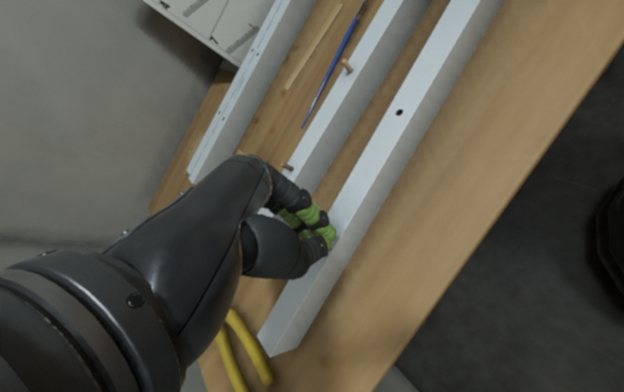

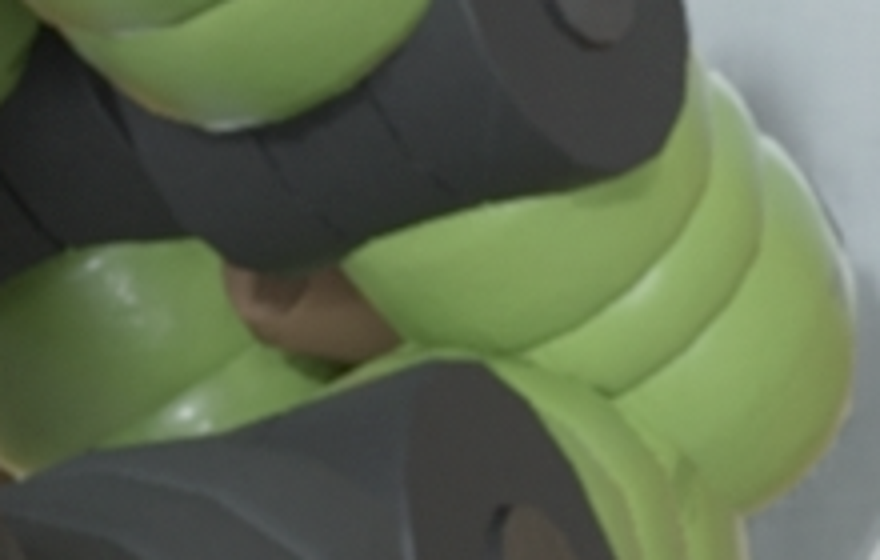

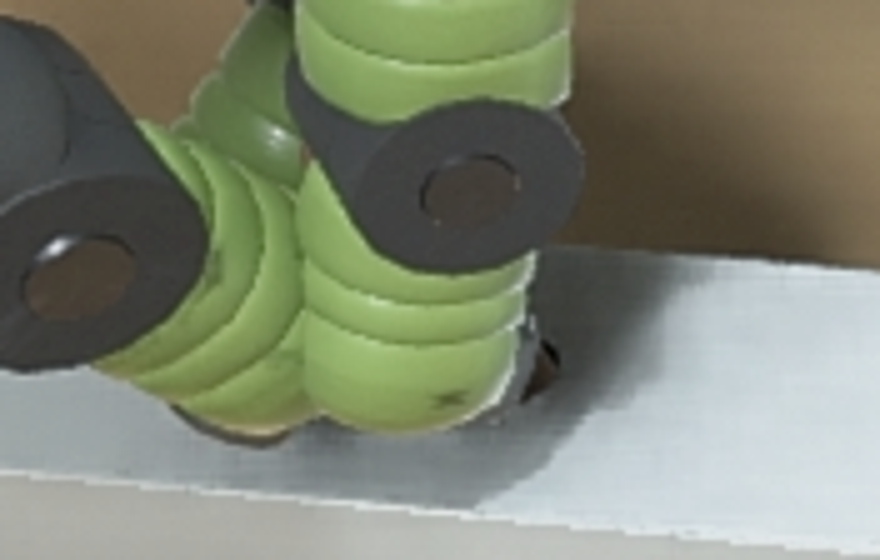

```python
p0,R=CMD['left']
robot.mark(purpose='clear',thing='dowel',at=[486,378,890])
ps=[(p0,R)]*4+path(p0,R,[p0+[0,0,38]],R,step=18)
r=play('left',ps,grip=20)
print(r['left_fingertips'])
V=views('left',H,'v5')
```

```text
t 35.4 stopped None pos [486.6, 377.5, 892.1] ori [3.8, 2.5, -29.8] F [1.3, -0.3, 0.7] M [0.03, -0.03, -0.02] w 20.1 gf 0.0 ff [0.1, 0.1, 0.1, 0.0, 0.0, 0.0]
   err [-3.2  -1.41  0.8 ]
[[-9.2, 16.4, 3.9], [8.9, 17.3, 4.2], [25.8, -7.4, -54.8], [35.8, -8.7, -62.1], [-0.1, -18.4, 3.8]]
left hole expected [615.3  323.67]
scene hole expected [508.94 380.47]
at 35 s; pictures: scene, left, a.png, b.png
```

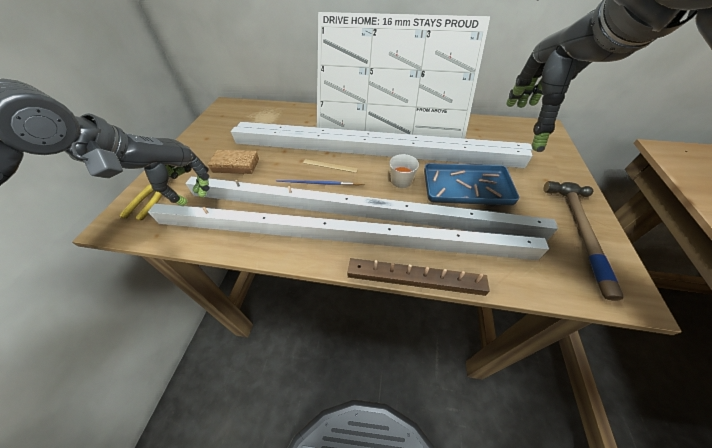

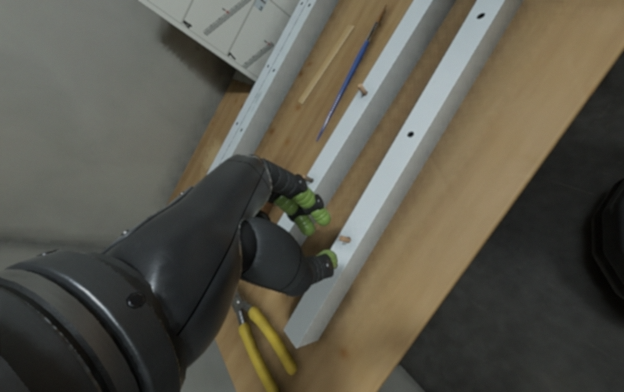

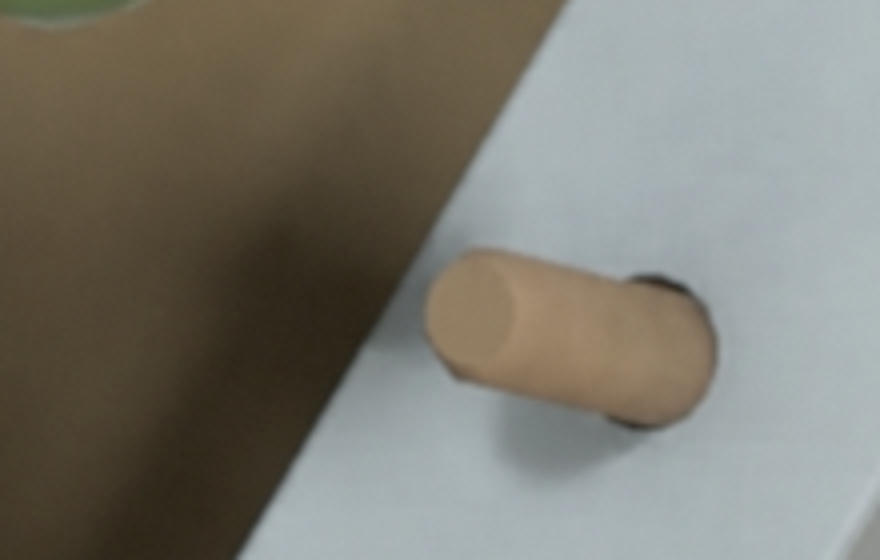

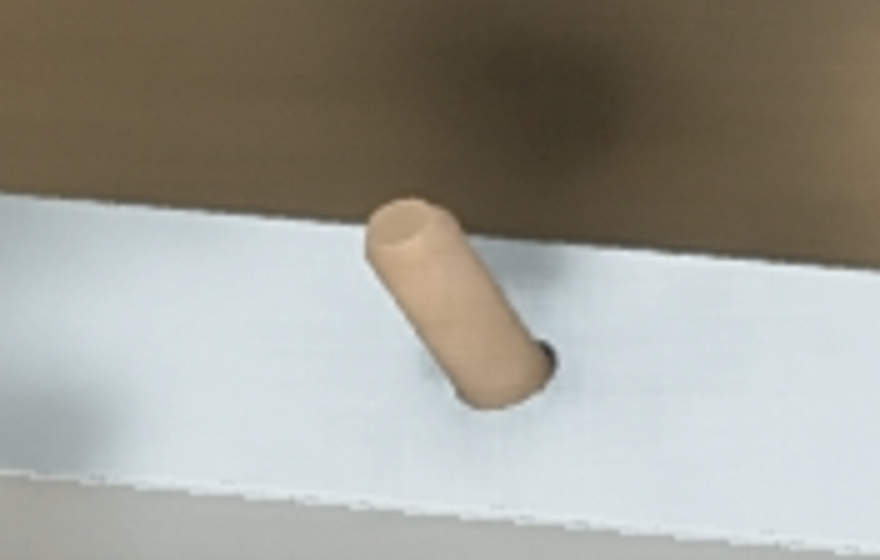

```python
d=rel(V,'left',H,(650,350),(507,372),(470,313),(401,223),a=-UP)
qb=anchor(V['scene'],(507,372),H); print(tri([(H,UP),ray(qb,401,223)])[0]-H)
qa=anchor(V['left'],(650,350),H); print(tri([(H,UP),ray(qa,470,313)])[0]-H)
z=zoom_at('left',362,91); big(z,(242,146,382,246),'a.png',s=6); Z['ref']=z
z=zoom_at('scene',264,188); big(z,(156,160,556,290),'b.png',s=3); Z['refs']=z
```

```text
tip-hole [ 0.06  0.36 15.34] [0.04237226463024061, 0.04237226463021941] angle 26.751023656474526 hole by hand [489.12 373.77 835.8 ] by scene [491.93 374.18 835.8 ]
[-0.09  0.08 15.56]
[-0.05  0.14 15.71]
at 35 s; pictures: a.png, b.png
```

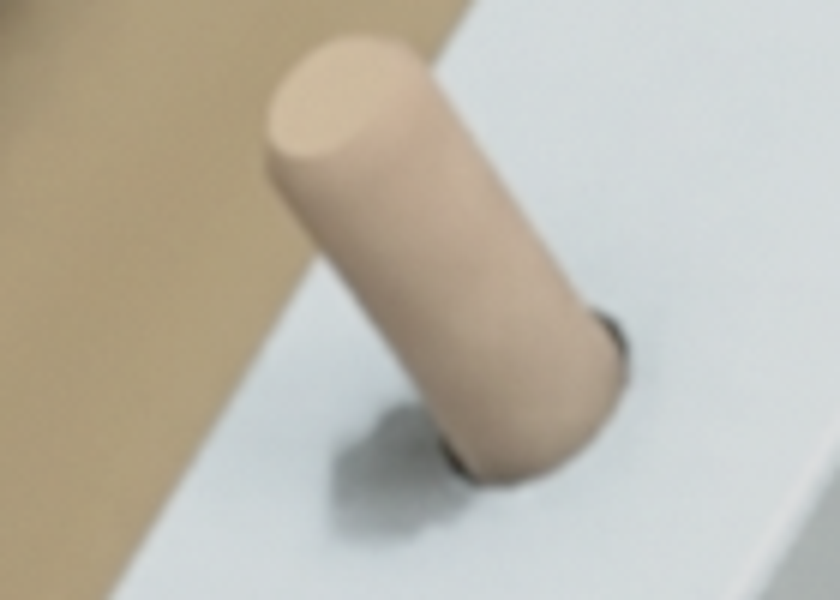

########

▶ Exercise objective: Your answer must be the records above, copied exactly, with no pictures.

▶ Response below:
```python
p0,R=CMD['left']
robot.mark(purpose='clear',thing='dowel',at=[486,378,890])
ps=[(p0,R)]*4+path(p0,R,[p0+[0,0,38]],R,step=18)
r=play('left',ps,grip=20)
print(r['left_fingertips'])
V=views('left',H,'v5')
```

```text
t 35.4 stopped None pos [486.6, 377.5, 892.1] ori [3.8, 2.5, -29.8] F [1.3, -0.3, 0.7] M [0.03, -0.03, -0.02] w 20.1 gf 0.0 ff [0.1, 0.1, 0.1, 0.0, 0.0, 0.0]
   err [-3.2  -1.41  0.8 ]
[[-9.2, 16.4, 3.9], [8.9, 17.3, 4.2], [25.8, -7.4, -54.8], [35.8, -8.7, -62.1], [-0.1, -18.4, 3.8]]
left hole expected [615.3  323.67]
scene hole expected [508.94 380.47]
at 35 s; pictures: scene, left, a.png, b.png
```





```python
d=rel(V,'left',H,(650,350),(507,372),(470,313),(401,223),a=-UP)
qb=anchor(V['scene'],(507,372),H); print(tri([(H,UP),ray(qb,401,223)])[0]-H)
qa=anchor(V['left'],(650,350),H); print(tri([(H,UP),ray(qa,470,313)])[0]-H)
z=zoom_at('left',362,91); big(z,(242,146,382,246),'a.png',s=6); Z['ref']=z
z=zoom_at('scene',264,188); big(z,(156,160,556,290),'b.png',s=3); Z['refs']=z
```

```text
tip-hole [ 0.06  0.36 15.34] [0.04237226463024061, 0.04237226463021941] angle 26.751023656474526 hole by hand [489.12 373.77 835.8 ] by scene [491.93 374.18 835.8 ]
[-0.09  0.08 15.56]
[-0.05  0.14 15.71]
at 35 s; pictures: a.png, b.png
```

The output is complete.